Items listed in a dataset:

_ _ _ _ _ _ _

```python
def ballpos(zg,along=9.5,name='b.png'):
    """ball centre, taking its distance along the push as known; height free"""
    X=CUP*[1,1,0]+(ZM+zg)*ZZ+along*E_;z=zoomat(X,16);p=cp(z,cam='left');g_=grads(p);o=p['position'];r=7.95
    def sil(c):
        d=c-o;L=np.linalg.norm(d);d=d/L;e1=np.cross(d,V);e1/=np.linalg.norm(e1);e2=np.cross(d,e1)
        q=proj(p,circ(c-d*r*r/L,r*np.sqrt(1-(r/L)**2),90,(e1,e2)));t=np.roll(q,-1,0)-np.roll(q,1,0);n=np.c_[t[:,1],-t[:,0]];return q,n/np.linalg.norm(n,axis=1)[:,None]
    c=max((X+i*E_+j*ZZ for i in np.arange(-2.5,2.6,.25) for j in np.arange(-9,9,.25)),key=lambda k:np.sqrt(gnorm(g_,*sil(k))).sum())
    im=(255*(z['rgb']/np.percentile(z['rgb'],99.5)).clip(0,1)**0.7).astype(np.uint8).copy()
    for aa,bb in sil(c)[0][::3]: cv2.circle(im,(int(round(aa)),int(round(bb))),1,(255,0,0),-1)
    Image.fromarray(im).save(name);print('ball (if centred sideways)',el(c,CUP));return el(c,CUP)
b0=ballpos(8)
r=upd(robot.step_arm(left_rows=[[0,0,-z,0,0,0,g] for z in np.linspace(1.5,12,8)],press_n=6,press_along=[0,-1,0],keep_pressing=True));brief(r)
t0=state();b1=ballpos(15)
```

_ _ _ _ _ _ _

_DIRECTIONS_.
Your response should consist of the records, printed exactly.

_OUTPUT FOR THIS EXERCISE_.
```python
def ballpos(zg,along=9.5,name='b.png'):
    """ball centre, taking its distance along the push as known; height free"""
    X=CUP*[1,1,0]+(ZM+zg)*ZZ+along*E_;z=zoomat(X,16);p=cp(z,cam='left');g_=grads(p);o=p['position'];r=7.95
    def sil(c):
        d=c-o;L=np.linalg.norm(d);d=d/L;e1=np.cross(d,V);e1/=np.linalg.norm(e1);e2=np.cross(d,e1)
        q=proj(p,circ(c-d*r*r/L,r*np.sqrt(1-(r/L)**2),90,(e1,e2)));t=np.roll(q,-1,0)-np.roll(q,1,0);n=np.c_[t[:,1],-t[:,0]];return q,n/np.linalg.norm(n,axis=1)[:,None]
    c=max((X+i*E_+j*ZZ for i in np.arange(-2.5,2.6,.25) for j in np.arange(-9,9,.25)),key=lambda k:np.sqrt(gnorm(g_,*sil(k))).sum())
    im=(255*(z['rgb']/np.percentile(z['rgb'],99.5)).clip(0,1)**0.7).astype(np.uint8).copy()
    for aa,bb in sil(c)[0][::3]: cv2.circle(im,(int(round(aa)),int(round(bb))),1,(255,0,0),-1)
    Image.fromarray(im).save(name);print('ball (if centred sideways)',el(c,CUP));return el(c,CUP)
b0=ballpos(8)
r=upd(robot.step_arm(left_rows=[[0,0,-z,0,0,0,g] for z in np.linspace(1.5,12,8)],press_n=6,press_along=[0,-1,0],keep_pressing=True));brief(r)
t0=state();b1=ballpos(15)
```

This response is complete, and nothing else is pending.